I was woken up this morning by my 3 year old daughter sitting on my neck and whispering "Daddy" in my ear. I was then gently showered with cotton buds from my bedside drawer. And another whisper, louder now, "Daddy". More cotton buds. Another night of sweet slumber comes to an end.
But it was OK, because my daughter was being adorable and 3. But imagine if she was 15 - worrying behaviour, wouldn't you say? A little eccentric? Childish certainly. I guess what you can get away with at 3 and it be delightful, doesn't really work when you're older.
There is a reason for my strange trajectory (in case you were getting worried about my eccentricity).
Recently, I've been engaging in a bit of debate with some of the teenagers ('Faith' in particular) around White Stone about how much you can get away with childish behaviour when you're a teenager. At one point I publically made a deliberately provocative statement that "we don't believe in teenagers".
This provoked a bit of a flutter, mainly in 'Faith's' blog and I posted a comment there to explain myself.
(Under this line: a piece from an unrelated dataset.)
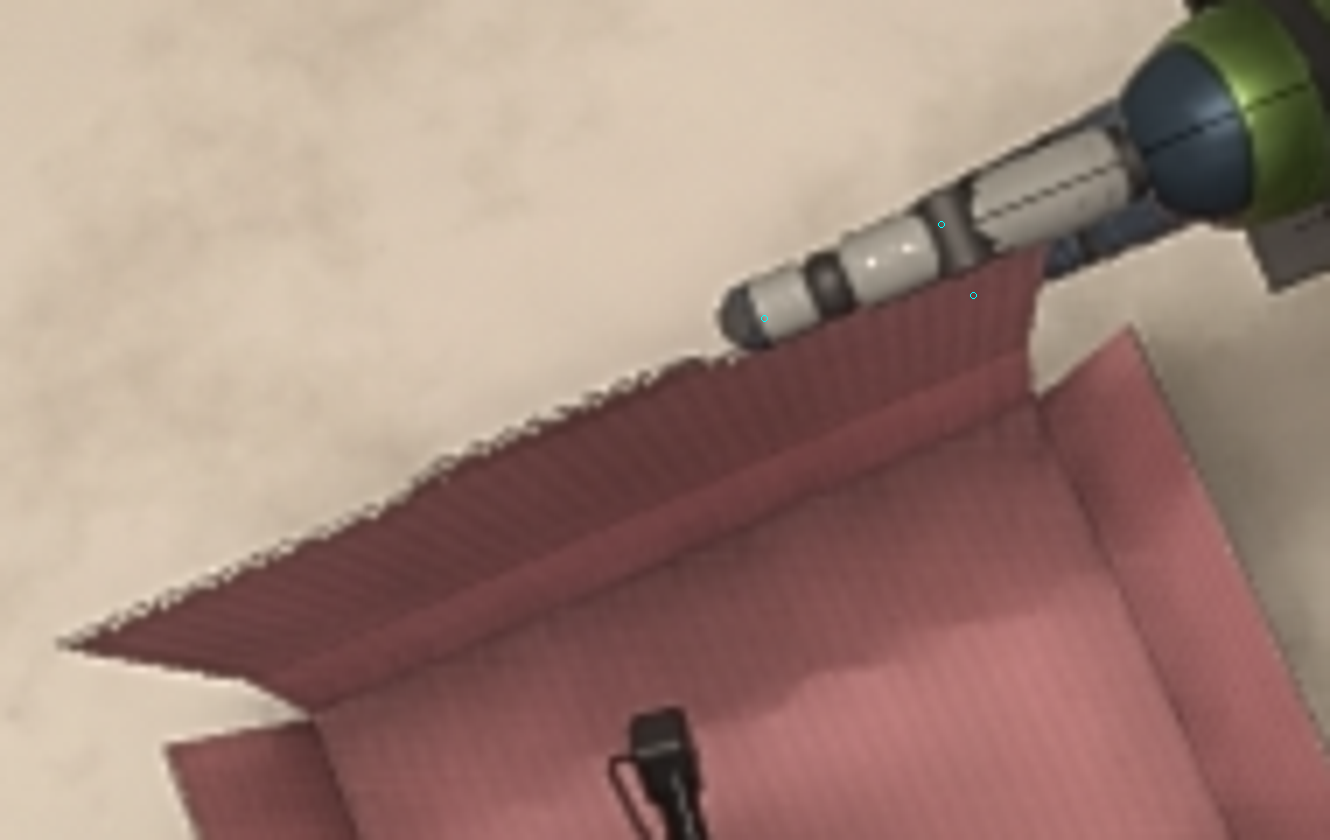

For anyone who doesn't visit 'Faith's' blog, I thought I'd reproduce my comments here. (Apologies to those who have read the comment on 'Faith's' blog - you can stop reading here!)
OK, I'd better explain this whole teenagers thing. Here goes...
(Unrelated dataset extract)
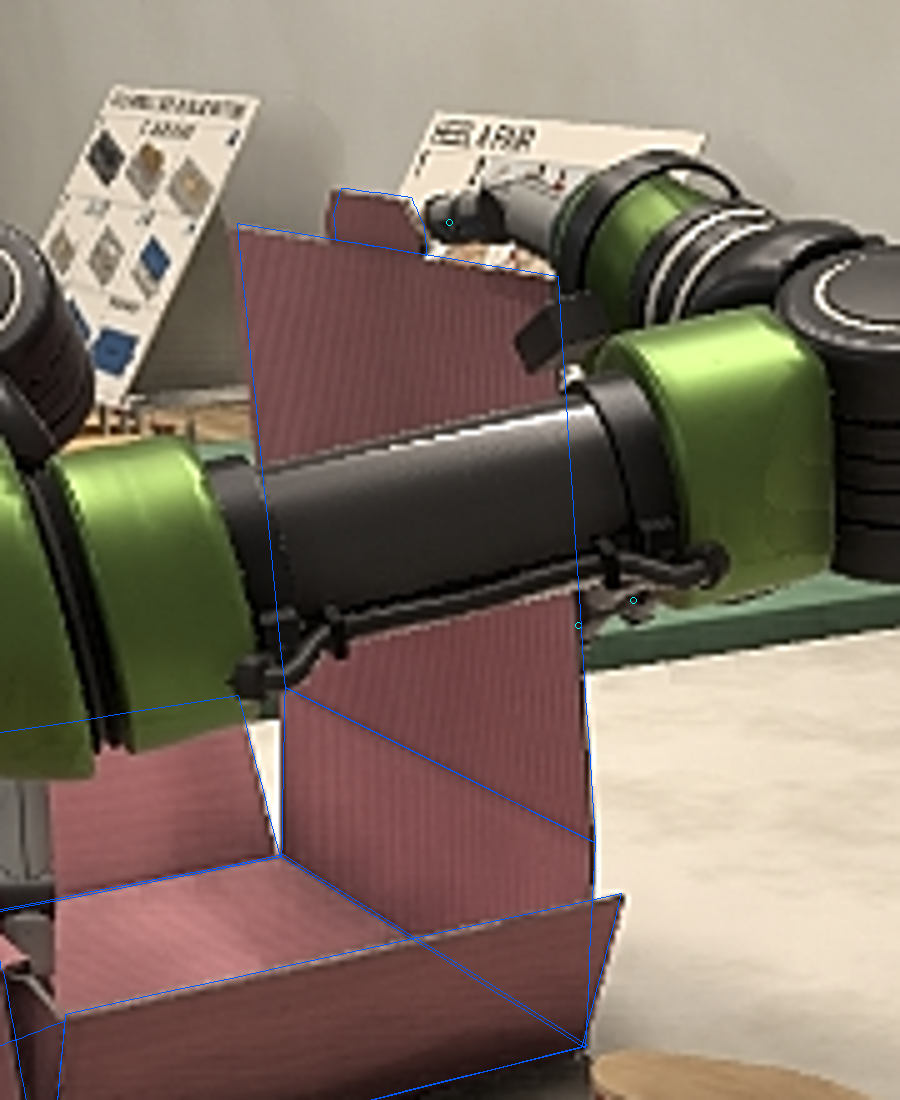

Sometimes I've heard people say things (I've even said them myself) like "Well, what can you expect from teenagers, they're bound to be selfish" and things like that. Excusing various things (selfishness, insensitivity, laziness etc.) on the grounds of teenagerness.
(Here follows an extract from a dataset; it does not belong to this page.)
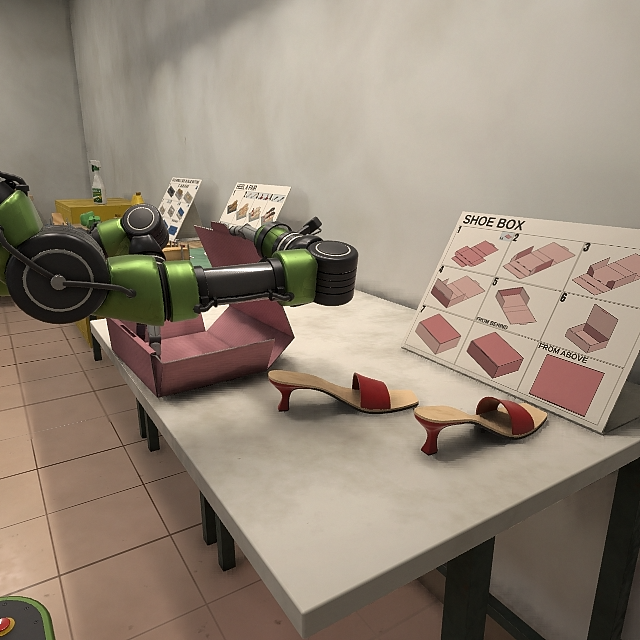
Now, on the one hand, this can be valid - adolescence can be a tough time which can lead to a certain amount of social awkwardness. BUT - and this is where my (now famous) comment comes in - being a "teenager" is actually rather a recent concept. The phrase was coined in the 1950s in America. "Teenagers" became a phenomenon at the same sort of time as the post-war rationing ceased and people were becoming more prosperous. Rather than having to grow up and become an adult, people at the age of 15, 16 were able to languish in a kind of in-between phase. So they listened to Elvis: youth culture was born. Teenagers (perhaps better called betweenagers) had arrived.
In the 60s and 70s the whole concept became so inbedded, that nowadays it's just taken for granted that there are teenagers and that you've got to expect them to be a bit childish and selfish at times (see Kevin the Teenager, the horrific creation of Harry Enfield...)
But for the vast vast vast majority of human history (and still in most places on earth today) you are a child and then you become an adult. There simply wasn't/isn't a long, drawn out "teenage" phase. (In some cultures there is a "rite of passage" which may last six or seven weeks - hardly 7 years of selfishness!)
In most cultures the age of becoming adult was/is about 13. At this age, you took on adult responsibility.
Mary was probably about 13 or 14 when she gave birth to Jesus.
Now obviously, in our culture today we don't expect 13 year olds to become fully adult (I agree with the age of consent/marriage being 16 and so on) - BUT the downside of "protecting" young adults of 13-19 is that they can become some kind of childish adult: they want the respect that comes with responsibility - but they're not prepared to be responsible!
Please don't misunderstand: I really like people who are between the ages of 13 and 19. I was a secondary teacher for 7 years and one of the best aspects of my job was working with so many excellent young people.
But because I respect them, I don't want to let them lower themselves to childishness. A child can be childish - we can't expect anything else. In a child, childishness can even be endearing. In a "teenager" it's irritating - why? Because, they're actually young adults.
Now for the spiritual angle: Jesus' call to become a disciple (the theme of our household week) was addressed to adults. Sure, he said we were to become "like children" to enter the Kingdom, but note the word "like"! (And he was referring to innocence and powerlessness not childishness). He said "If any man (i.e. adult) would be my disciple...
This isn't surprising because in Jesus' day people were children until they became adults at 13 (bar/batmitzfah). So Jesus' call to everyone over the age of 13 is "deny yourself and be an (adult) disciple". He never indicated that 15 or 16 or 17 year olds didn't have to deny themselves "because they are teenagers afterall".
So - I issued the statement at our household week that "we don't believe in teenagers". Not that we don't believe that people between the age of 13 and 19 exist (no, we're thoroughly convinced of that at White Stone), not that we don't support or champion those in that age range, but that we question the whole concept of an in-between stage where you can't expect the call of Jesus to discipleship to apply.
So, 13, 14, 15, 16, 17, 18, 19 year olds - deny yourself, take up your cross and follow Jesus: no excuses!